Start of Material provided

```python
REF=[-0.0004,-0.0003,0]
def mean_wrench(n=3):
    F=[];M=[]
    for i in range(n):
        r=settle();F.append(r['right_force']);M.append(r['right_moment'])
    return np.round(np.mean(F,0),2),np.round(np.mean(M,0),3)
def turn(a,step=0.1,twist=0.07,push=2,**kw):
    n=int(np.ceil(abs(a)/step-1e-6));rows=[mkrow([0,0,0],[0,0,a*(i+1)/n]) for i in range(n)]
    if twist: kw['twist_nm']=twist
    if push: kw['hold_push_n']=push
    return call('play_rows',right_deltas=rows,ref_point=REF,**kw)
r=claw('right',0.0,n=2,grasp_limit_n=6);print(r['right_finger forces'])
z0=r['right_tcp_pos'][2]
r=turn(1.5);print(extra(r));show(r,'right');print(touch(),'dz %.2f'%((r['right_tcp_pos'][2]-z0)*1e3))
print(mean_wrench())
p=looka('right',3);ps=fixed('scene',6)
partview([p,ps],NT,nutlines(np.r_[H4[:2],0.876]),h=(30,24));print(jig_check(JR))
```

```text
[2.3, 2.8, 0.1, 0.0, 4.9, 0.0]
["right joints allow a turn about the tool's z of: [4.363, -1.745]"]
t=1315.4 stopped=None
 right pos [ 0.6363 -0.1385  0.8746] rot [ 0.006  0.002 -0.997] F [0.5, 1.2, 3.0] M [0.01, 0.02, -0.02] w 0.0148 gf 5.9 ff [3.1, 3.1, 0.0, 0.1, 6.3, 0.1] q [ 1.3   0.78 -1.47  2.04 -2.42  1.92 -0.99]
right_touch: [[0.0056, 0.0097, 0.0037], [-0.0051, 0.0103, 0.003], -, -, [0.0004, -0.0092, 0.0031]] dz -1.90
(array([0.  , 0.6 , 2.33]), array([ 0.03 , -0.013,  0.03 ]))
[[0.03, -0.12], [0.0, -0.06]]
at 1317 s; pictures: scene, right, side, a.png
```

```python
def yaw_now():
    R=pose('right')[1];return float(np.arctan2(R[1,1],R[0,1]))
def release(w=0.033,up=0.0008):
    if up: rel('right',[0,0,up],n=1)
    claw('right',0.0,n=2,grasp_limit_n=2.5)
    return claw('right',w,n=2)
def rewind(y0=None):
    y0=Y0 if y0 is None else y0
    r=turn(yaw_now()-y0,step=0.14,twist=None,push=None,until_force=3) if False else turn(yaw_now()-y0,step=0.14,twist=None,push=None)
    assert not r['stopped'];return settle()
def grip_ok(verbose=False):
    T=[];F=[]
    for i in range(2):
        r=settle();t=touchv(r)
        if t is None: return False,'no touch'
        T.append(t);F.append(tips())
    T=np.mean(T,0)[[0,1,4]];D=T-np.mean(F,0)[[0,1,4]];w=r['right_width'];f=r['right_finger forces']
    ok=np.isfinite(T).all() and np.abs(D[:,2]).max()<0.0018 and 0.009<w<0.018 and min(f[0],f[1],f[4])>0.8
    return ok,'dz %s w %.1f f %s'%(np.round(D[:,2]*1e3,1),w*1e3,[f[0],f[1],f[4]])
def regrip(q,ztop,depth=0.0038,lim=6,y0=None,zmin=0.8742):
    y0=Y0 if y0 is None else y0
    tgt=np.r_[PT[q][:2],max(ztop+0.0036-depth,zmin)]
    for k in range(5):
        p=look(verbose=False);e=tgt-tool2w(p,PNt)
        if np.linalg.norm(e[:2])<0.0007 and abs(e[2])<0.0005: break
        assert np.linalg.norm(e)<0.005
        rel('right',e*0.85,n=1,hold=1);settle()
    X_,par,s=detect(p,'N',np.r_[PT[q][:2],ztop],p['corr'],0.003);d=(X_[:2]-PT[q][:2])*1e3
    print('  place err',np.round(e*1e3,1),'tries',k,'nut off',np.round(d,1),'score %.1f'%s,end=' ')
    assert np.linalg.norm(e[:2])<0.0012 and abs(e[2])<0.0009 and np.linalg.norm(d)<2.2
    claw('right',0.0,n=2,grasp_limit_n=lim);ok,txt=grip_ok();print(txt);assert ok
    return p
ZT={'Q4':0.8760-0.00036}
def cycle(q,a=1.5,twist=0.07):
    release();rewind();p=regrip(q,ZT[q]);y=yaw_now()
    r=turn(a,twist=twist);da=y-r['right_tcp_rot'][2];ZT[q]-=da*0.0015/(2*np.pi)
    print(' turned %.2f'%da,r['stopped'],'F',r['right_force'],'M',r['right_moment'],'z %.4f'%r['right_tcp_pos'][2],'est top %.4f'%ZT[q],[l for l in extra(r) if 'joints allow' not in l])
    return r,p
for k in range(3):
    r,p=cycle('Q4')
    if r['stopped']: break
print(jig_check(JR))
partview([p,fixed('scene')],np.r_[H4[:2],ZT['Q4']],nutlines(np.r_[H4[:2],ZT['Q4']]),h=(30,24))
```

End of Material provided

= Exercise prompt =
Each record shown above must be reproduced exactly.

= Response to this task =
```python
REF=[-0.0004,-0.0003,0]
def mean_wrench(n=3):
    F=[];M=[]
    for i in range(n):
        r=settle();F.append(r['right_force']);M.append(r['right_moment'])
    return np.round(np.mean(F,0),2),np.round(np.mean(M,0),3)
def turn(a,step=0.1,twist=0.07,push=2,**kw):
    n=int(np.ceil(abs(a)/step-1e-6));rows=[mkrow([0,0,0],[0,0,a*(i+1)/n]) for i in range(n)]
    if twist: kw['twist_nm']=twist
    if push: kw['hold_push_n']=push
    return call('play_rows',right_deltas=rows,ref_point=REF,**kw)
r=claw('right',0.0,n=2,grasp_limit_n=6);print(r['right_finger forces'])
z0=r['right_tcp_pos'][2]
r=turn(1.5);print(extra(r));show(r,'right');print(touch(),'dz %.2f'%((r['right_tcp_pos'][2]-z0)*1e3))
print(mean_wrench())
p=looka('right',3);ps=fixed('scene',6)
partview([p,ps],NT,nutlines(np.r_[H4[:2],0.876]),h=(30,24));print(jig_check(JR))
```

```text
[2.3, 2.8, 0.1, 0.0, 4.9, 0.0]
["right joints allow a turn about the tool's z of: [4.363, -1.745]"]
t=1315.4 stopped=None
 right pos [ 0.6363 -0.1385  0.8746] rot [ 0.006  0.002 -0.997] F [0.5, 1.2, 3.0] M [0.01, 0.02, -0.02] w 0.0148 gf 5.9 ff [3.1, 3.1, 0.0, 0.1, 6.3, 0.1] q [ 1.3   0.78 -1.47  2.04 -2.42  1.92 -0.99]
right_touch: [[0.0056, 0.0097, 0.0037], [-0.0051, 0.0103, 0.003], -, -, [0.0004, -0.0092, 0.0031]] dz -1.90
(array([0.  , 0.6 , 2.33]), array([ 0.03 , -0.013,  0.03 ]))
[[0.03, -0.12], [0.0, -0.06]]
at 1317 s; pictures: scene, right, side, a.png
```

```python
def yaw_now():
    R=pose('right')[1];return float(np.arctan2(R[1,1],R[0,1]))
def release(w=0.033,up=0.0008):
    if up: rel('right',[0,0,up],n=1)
    claw('right',0.0,n=2,grasp_limit_n=2.5)
    return claw('right',w,n=2)
def rewind(y0=None):
    y0=Y0 if y0 is None else y0
    r=turn(yaw_now()-y0,step=0.14,twist=None,push=None,until_force=3) if False else turn(yaw_now()-y0,step=0.14,twist=None,push=None)
    assert not r['stopped'];return settle()
def grip_ok(verbose=False):
    T=[];F=[]
    for i in range(2):
        r=settle();t=touchv(r)
        if t is None: return False,'no touch'
        T.append(t);F.append(tips())
    T=np.mean(T,0)[[0,1,4]];D=T-np.mean(F,0)[[0,1,4]];w=r['right_width'];f=r['right_finger forces']
    ok=np.isfinite(T).all() and np.abs(D[:,2]).max()<0.0018 and 0.009<w<0.018 and min(f[0],f[1],f[4])>0.8
    return ok,'dz %s w %.1f f %s'%(np.round(D[:,2]*1e3,1),w*1e3,[f[0],f[1],f[4]])
def regrip(q,ztop,depth=0.0038,lim=6,y0=None,zmin=0.8742):
    y0=Y0 if y0 is None else y0
    tgt=np.r_[PT[q][:2],max(ztop+0.0036-depth,zmin)]
    for k in range(5):
        p=look(verbose=False);e=tgt-tool2w(p,PNt)
        if np.linalg.norm(e[:2])<0.0007 and abs(e[2])<0.0005: break
        assert np.linalg.norm(e)<0.005
        rel('right',e*0.85,n=1,hold=1);settle()
    X_,par,s=detect(p,'N',np.r_[PT[q][:2],ztop],p['corr'],0.003);d=(X_[:2]-PT[q][:2])*1e3
    print('  place err',np.round(e*1e3,1),'tries',k,'nut off',np.round(d,1),'score %.1f'%s,end=' ')
    assert np.linalg.norm(e[:2])<0.0012 and abs(e[2])<0.0009 and np.linalg.norm(d)<2.2
    claw('right',0.0,n=2,grasp_limit_n=lim);ok,txt=grip_ok();print(txt);assert ok
    return p
ZT={'Q4':0.8760-0.00036}
def cycle(q,a=1.5,twist=0.07):
    release();rewind();p=regrip(q,ZT[q]);y=yaw_now()
    r=turn(a,twist=twist);da=y-r['right_tcp_rot'][2];ZT[q]-=da*0.0015/(2*np.pi)
    print(' turned %.2f'%da,r['stopped'],'F',r['right_force'],'M',r['right_moment'],'z %.4f'%r['right_tcp_pos'][2],'est top %.4f'%ZT[q],[l for l in extra(r) if 'joints allow' not in l])
    return r,p
for k in range(3):
    r,p=cycle('Q4')
    if r['stopped']: break
print(jig_check(JR))
partview([p,fixed('scene')],np.r_[H4[:2],ZT['Q4']],nutlines(np.r_[H4[:2],ZT['Q4']]),h=(30,24))
```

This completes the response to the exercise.